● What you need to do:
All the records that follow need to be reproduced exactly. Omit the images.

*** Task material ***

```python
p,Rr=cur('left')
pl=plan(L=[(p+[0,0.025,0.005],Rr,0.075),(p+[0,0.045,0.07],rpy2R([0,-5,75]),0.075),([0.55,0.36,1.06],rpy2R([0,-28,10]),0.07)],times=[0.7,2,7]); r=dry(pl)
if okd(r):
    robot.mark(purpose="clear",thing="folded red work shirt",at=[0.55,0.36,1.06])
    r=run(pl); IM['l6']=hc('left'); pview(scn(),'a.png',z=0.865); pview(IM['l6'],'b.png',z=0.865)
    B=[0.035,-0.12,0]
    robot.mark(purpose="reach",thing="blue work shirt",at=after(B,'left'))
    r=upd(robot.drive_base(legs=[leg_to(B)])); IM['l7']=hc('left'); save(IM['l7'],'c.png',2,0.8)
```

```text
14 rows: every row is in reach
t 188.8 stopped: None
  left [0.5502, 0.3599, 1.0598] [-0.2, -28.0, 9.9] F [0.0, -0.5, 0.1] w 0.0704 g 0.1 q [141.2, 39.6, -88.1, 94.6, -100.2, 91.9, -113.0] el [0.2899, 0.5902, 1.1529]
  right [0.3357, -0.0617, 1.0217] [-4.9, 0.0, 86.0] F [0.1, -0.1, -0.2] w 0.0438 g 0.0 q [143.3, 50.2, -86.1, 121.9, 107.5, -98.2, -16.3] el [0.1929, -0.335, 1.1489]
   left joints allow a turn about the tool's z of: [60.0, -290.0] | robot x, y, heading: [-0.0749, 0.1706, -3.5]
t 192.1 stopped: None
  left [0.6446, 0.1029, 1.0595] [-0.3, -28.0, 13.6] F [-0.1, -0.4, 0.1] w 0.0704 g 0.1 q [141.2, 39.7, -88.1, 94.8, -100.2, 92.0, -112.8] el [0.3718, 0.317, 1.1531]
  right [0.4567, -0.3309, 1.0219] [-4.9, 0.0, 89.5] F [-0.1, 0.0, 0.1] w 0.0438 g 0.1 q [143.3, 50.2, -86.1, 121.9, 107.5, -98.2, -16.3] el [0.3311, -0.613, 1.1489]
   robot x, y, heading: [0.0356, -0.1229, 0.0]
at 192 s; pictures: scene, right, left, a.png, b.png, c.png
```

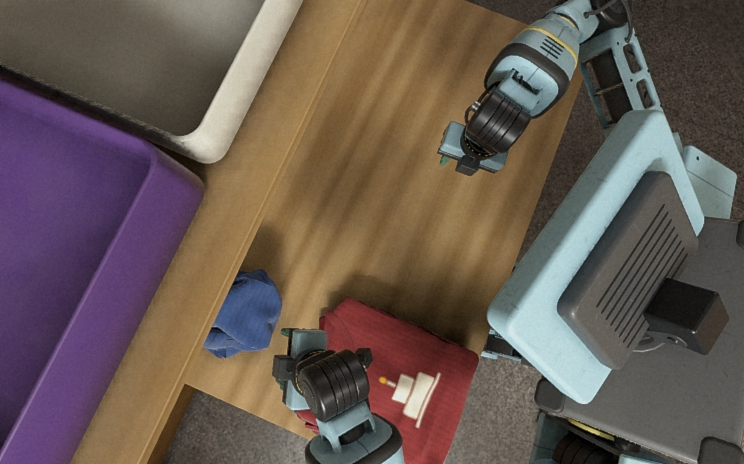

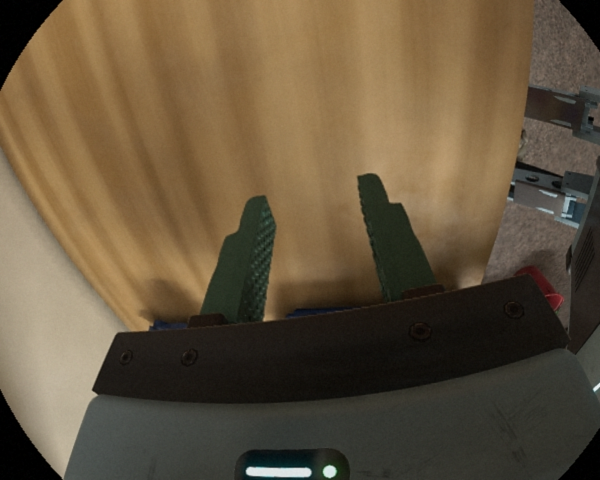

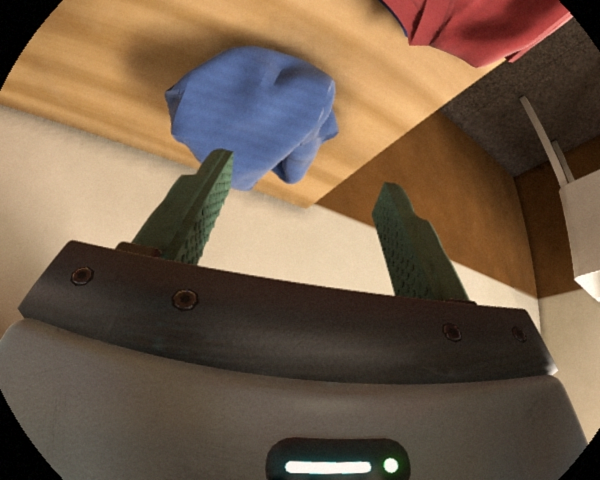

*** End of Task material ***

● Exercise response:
```python
p,Rr=cur('left')
pl=plan(L=[(p+[0,0.025,0.005],Rr,0.075),(p+[0,0.045,0.07],rpy2R([0,-5,75]),0.075),([0.55,0.36,1.06],rpy2R([0,-28,10]),0.07)],times=[0.7,2,7]); r=dry(pl)
if okd(r):
    robot.mark(purpose="clear",thing="folded red work shirt",at=[0.55,0.36,1.06])
    r=run(pl); IM['l6']=hc('left'); pview(scn(),'a.png',z=0.865); pview(IM['l6'],'b.png',z=0.865)
    B=[0.035,-0.12,0]
    robot.mark(purpose="reach",thing="blue work shirt",at=after(B,'left'))
    r=upd(robot.drive_base(legs=[leg_to(B)])); IM['l7']=hc('left'); save(IM['l7'],'c.png',2,0.8)
```

```text
14 rows: every row is in reach
t 188.8 stopped: None
  left [0.5502, 0.3599, 1.0598] [-0.2, -28.0, 9.9] F [0.0, -0.5, 0.1] w 0.0704 g 0.1 q [141.2, 39.6, -88.1, 94.6, -100.2, 91.9, -113.0] el [0.2899, 0.5902, 1.1529]
  right [0.3357, -0.0617, 1.0217] [-4.9, 0.0, 86.0] F [0.1, -0.1, -0.2] w 0.0438 g 0.0 q [143.3, 50.2, -86.1, 121.9, 107.5, -98.2, -16.3] el [0.1929, -0.335, 1.1489]
   left joints allow a turn about the tool's z of: [60.0, -290.0] | robot x, y, heading: [-0.0749, 0.1706, -3.5]
t 192.1 stopped: None
  left [0.6446, 0.1029, 1.0595] [-0.3, -28.0, 13.6] F [-0.1, -0.4, 0.1] w 0.0704 g 0.1 q [141.2, 39.7, -88.1, 94.8, -100.2, 92.0, -112.8] el [0.3718, 0.317, 1.1531]
  right [0.4567, -0.3309, 1.0219] [-4.9, 0.0, 89.5] F [-0.1, 0.0, 0.1] w 0.0438 g 0.1 q [143.3, 50.2, -86.1, 121.9, 107.5, -98.2, -16.3] el [0.3311, -0.613, 1.1489]
   robot x, y, heading: [0.0356, -0.1229, 0.0]
at 192 s; pictures: scene, right, left, a.png, b.png, c.png
```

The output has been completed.